Freitag, 19. September 2008

blaue Stunden

Sie sagte, die Stille sei ein Geräusch und ich dachte daran, wie weit unsere Wortlosigkeit von der Starre des Schweigens entfernt lag, einer Starre, die jede Bewegung verhindert, selbst das Schlucken, das Heben des Brustkorbs zum Atmen oder dem Verschieben der Füße unter dem Stuhl.
Sie sprach von Abschied und Rückkehr, sie sprach in Jahrszeiten und Gewichtsklassen für Gepäck, von Fahrtzeit in Bahnen und Preisen von Flügen, Besuch. Sie sprach von Städten, deren Namen ich nicht aussprechen, noch erinnern kann und deren Lage ich nur ahnte.
Sie sagte, die Stille sei ein dunkles, volles Geräusch, ähnlich dem Klang einer riesigen Glocke aus weiter Entfernung, rot wie die Sonne am Abend, warm wie ein Stein der trocknet und hell wird in ihrem Licht.

Langsamer Atmen

Freitags fahren wir raus aufs Land, wir fahren zum Einatmen, Ausatmen, Auftanken, wir – flüchten. Wir setzen uns in kleine blaue Autos und nennen sie Fluchtautos später, lachend. Hundert, zweihundert, dreihundert Kilometer nach Norden, Westen, Süden, dann zurück, zurück immer erst sonntags, manchmal auch montags.
Montag bis Freitagmittag ist keine gute Zeit zu leben, die sollte man streichen, an Wochentagen Lebenszeit sparen. Wir sehnen uns dann nach den einfachen Leuten, den wenigen Worten, dem langsamen Atmen. Montag bis Freitagmittag gehen wir manchmal, nicht häufig, doch manchmal, hinaus und wir gehen nicht eilig, wir gehen ohne Gesellschaft, Telefon, Ziel.

Maße für Lagen

Wo du bist, schlägt eine andere Zeit.
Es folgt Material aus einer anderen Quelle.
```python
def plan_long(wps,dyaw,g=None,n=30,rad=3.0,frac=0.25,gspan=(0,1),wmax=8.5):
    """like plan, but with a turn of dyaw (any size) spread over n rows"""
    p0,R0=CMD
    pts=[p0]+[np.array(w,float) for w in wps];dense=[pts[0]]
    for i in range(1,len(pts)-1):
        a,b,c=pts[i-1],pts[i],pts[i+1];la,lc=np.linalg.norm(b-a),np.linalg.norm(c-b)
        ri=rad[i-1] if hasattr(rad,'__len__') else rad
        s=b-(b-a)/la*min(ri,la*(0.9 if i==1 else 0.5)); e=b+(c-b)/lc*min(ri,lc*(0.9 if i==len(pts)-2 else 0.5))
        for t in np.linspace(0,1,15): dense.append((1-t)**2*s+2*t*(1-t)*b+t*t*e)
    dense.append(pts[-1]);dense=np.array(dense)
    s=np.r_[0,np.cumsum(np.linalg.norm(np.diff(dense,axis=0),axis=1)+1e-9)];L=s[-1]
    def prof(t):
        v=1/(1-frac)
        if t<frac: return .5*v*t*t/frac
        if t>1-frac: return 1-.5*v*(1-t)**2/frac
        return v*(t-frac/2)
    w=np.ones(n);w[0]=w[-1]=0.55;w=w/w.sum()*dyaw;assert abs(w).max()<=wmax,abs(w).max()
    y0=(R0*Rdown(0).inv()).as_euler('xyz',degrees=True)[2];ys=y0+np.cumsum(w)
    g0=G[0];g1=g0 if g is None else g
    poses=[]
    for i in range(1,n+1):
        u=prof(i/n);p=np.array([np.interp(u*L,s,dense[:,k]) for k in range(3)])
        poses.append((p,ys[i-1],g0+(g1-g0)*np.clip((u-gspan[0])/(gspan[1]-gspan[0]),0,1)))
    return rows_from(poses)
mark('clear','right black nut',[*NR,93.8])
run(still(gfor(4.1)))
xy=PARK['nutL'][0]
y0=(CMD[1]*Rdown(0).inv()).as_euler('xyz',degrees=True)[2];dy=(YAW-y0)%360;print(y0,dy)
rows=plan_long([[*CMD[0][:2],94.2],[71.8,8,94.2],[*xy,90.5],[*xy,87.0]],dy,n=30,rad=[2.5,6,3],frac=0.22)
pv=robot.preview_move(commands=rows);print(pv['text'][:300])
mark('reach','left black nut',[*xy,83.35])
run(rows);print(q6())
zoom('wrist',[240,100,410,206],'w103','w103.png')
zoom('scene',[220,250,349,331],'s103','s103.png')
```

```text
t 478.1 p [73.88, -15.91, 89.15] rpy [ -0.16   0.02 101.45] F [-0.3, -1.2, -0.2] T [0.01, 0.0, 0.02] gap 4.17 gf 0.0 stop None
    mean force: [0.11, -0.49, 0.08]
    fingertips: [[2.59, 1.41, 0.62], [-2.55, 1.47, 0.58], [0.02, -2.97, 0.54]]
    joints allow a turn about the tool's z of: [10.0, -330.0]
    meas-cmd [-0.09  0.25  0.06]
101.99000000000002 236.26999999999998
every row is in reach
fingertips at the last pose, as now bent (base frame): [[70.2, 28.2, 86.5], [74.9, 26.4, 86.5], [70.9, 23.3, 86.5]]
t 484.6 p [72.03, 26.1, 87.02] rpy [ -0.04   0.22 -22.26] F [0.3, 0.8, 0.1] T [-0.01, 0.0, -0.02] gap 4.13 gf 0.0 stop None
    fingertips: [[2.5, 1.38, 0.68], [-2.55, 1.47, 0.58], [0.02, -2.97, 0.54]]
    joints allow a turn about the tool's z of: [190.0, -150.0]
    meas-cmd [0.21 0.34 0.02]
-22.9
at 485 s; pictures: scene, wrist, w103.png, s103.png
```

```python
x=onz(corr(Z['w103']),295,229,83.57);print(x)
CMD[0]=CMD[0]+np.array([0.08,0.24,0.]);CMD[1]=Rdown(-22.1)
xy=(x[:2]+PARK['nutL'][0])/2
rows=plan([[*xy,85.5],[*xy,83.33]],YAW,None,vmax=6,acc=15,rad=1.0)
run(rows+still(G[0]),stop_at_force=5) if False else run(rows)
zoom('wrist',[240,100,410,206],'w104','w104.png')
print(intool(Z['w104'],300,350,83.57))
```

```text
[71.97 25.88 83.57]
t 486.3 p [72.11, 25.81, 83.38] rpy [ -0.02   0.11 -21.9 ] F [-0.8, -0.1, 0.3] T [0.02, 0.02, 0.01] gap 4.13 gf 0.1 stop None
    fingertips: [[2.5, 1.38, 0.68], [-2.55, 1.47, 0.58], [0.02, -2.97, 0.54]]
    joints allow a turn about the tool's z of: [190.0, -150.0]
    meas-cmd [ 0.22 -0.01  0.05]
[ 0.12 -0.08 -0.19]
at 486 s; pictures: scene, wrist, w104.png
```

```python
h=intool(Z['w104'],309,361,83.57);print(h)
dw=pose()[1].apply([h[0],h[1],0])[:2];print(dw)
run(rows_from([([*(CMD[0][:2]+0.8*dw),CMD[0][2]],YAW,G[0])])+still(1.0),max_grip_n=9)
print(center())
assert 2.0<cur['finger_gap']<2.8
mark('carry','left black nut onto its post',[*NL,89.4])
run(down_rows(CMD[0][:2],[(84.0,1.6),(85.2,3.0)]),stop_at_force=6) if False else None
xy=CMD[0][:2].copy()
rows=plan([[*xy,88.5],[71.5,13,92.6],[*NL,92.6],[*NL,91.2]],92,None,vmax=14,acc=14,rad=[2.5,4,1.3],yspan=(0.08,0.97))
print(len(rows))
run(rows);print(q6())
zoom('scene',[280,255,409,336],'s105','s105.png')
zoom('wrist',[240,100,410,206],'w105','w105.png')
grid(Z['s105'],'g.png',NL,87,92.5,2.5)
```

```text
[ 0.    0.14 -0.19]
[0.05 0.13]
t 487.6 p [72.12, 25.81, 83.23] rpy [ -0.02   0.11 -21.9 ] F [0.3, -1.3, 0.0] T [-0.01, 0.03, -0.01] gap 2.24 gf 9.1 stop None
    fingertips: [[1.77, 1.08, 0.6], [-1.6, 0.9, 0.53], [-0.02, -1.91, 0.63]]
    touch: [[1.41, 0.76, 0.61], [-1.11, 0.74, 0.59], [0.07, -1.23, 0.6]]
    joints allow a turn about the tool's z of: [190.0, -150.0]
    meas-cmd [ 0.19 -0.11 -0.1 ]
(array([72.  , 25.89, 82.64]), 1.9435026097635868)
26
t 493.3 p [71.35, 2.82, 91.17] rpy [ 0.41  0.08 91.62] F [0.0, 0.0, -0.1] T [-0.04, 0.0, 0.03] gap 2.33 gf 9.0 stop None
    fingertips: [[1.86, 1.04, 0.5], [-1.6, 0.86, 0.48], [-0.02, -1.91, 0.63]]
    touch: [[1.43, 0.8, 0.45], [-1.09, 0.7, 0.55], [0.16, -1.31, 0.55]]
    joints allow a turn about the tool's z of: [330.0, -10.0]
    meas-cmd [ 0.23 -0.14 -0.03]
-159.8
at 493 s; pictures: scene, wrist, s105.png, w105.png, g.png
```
Alle paar Tage Kurznachrichten mit Koordinaten: Städtenamen, Tischgesellschaft, Wegmaß in Meilen und Wetterlage in Fahrenheit: Der Singsang betender Inder am Tisch gegenüber, dazu das Schrammeln von Klampfen aus Radiosendern, im Westen nichts Neues als Regen, Regen in San Francisco nach Tagen der Dürre, Tagen in Wüsten, in alles zersetzender Hitze.

Hörst du das

Hörst du das, hörst du das, halt dich nur fest mit den Füßen am Boden, binde die Haut an Gestein oder kralle die Zehen tief in die Erde, halt dich nur wie auch immer am Boden und höre das Rasen, das Beben, die eigene Hast.
Drinnen ist eben noch Stille gewesen, im Drehen der Hand auf dem Tisch erst stand es geschrieben, auch in den Schritten, den Sätzen, den Blicken, was willst du noch wissen als das. Halt dich nur fest mit den Füßen am Boden, binde im Herzrausch die Haut an Gestein.